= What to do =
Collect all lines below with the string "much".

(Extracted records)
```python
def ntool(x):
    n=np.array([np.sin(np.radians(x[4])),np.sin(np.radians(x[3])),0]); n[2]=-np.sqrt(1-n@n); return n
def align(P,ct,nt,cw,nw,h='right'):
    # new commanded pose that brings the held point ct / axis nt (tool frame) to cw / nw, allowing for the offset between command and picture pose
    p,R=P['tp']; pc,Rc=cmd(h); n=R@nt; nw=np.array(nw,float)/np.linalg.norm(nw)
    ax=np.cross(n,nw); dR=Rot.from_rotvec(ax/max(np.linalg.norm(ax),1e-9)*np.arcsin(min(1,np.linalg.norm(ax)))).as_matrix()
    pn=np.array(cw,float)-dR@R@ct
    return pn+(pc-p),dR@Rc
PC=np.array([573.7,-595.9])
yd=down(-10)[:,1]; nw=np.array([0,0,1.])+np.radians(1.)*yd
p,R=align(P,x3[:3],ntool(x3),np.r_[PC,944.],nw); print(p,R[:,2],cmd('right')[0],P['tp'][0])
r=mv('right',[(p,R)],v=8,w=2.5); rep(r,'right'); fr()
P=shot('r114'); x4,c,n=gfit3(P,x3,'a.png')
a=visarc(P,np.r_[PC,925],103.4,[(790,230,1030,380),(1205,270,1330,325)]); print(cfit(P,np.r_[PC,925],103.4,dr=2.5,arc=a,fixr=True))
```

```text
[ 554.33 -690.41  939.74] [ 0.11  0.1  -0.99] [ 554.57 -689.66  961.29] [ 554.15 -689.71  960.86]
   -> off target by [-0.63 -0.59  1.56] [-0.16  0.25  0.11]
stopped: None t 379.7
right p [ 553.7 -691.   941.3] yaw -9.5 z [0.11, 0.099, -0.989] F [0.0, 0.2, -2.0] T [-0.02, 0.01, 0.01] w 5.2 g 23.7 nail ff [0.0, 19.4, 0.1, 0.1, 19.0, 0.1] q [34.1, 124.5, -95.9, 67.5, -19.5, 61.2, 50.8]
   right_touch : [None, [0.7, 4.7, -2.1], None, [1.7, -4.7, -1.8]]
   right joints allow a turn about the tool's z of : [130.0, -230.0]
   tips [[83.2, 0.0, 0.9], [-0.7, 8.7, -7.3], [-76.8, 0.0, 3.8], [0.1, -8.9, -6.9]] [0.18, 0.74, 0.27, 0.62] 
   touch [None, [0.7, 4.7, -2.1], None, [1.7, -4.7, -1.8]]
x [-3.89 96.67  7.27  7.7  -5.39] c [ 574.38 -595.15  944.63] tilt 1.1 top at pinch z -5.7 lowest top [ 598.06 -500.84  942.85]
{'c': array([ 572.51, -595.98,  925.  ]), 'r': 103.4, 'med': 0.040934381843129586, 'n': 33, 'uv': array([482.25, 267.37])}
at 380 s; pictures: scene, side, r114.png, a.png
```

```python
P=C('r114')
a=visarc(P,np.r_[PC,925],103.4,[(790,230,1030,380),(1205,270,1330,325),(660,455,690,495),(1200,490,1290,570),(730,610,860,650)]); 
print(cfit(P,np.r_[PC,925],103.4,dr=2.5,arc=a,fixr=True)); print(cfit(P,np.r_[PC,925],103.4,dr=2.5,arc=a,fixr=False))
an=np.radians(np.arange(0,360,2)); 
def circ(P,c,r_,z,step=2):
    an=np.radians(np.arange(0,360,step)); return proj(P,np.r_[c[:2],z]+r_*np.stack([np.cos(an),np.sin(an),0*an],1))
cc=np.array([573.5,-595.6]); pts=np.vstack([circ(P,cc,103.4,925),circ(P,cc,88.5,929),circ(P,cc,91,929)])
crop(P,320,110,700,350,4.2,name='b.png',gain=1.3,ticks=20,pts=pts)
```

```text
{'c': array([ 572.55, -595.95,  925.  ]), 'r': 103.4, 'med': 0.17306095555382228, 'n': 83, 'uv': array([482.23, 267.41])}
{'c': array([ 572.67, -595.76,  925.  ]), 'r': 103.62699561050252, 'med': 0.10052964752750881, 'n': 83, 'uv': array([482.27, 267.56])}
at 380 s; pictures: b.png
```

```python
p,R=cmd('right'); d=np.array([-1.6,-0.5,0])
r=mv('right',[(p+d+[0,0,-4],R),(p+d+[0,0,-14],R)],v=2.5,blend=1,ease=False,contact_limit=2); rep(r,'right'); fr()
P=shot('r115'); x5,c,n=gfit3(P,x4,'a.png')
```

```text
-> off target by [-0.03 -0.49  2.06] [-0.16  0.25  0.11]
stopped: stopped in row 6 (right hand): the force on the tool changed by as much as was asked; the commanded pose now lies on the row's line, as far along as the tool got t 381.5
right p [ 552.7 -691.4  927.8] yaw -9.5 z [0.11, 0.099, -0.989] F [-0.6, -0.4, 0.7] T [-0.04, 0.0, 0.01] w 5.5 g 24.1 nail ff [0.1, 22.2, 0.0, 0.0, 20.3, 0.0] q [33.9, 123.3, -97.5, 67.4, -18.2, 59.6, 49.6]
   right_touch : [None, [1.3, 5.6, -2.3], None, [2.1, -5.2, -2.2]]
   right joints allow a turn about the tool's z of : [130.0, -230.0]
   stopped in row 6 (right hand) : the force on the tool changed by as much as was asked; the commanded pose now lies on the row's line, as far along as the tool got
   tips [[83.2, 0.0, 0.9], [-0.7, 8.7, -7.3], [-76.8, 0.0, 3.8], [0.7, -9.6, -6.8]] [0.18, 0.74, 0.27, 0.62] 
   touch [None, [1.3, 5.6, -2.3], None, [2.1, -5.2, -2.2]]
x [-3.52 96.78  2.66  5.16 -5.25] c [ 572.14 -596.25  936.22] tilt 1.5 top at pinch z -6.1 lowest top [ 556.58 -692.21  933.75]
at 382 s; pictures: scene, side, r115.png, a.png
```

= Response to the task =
stopped: stopped in row 6 (right hand): the force on the tool changed by as much as was asked; the commanded pose now lies on the row's line, as far along as the tool got t 381.5
   stopped in row 6 (right hand) : the force on the tool changed by as much as was asked; the commanded pose now lies on the row's line, as far along as the tool got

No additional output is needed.